有时候,越是这种看起来与世无争的人,野心就越大,因为所谋者大,所以,一些蝇头小利就不会去计较了,就像一个江洋大盗绝不会去抢广场舞大妈的金项链一样,不过——
“他觉得相安无事,别人可不都是傻子!”
没有矛盾就制造矛盾,在盛产各种阴谋诡计的网文界,脑洞大开的作者不要太多,被强制灌了一肚子黑水的夏小桥,自然也知道对付这种伪君子该怎么办。

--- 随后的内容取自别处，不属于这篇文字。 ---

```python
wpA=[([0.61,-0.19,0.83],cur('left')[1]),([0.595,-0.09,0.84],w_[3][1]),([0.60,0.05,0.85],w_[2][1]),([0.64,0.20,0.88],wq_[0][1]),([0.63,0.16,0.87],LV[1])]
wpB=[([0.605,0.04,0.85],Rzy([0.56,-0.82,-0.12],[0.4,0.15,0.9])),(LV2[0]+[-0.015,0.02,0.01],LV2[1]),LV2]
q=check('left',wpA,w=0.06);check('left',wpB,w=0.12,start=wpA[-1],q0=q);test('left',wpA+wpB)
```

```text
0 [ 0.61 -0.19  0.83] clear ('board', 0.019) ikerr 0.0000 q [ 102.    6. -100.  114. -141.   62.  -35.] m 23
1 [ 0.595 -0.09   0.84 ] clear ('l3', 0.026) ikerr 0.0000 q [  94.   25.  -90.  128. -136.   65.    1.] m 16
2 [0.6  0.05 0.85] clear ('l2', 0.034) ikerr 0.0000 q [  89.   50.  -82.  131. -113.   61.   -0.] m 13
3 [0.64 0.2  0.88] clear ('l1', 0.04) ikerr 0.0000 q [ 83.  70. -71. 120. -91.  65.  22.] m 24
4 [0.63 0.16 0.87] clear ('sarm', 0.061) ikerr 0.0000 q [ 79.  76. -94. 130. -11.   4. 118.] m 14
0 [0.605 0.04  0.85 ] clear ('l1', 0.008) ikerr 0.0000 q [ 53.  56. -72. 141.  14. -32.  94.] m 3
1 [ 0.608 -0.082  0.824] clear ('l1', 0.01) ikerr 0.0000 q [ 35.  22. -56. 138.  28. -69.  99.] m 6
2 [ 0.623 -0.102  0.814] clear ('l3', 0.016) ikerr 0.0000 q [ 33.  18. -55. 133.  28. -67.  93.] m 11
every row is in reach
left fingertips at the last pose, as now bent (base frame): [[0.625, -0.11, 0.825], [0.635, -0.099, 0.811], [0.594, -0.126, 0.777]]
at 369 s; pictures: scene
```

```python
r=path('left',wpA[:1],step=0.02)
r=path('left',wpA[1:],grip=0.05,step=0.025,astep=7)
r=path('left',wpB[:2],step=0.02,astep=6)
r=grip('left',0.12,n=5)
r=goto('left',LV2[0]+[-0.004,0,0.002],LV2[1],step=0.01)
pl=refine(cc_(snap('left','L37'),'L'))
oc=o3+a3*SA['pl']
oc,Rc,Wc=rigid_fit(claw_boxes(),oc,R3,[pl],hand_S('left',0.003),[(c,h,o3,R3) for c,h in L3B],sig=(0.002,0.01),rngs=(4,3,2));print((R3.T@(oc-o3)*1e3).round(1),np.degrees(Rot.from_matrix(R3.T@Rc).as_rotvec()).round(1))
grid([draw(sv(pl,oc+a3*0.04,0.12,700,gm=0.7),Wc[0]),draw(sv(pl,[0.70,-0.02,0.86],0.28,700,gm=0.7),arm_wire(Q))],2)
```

不过,在那之前,他得先仔细想想,最关键是给皇帝陛下洗个澡,看到蹲在一边哗啦墨汁的皇帝喵,夏小桥无奈地摇摇头,大概这家伙也有些怀念作为人类的时候了吧?不能提笔写字,对于一个喜欢写字的人来说一定很难过吧?爪子都黑了呢。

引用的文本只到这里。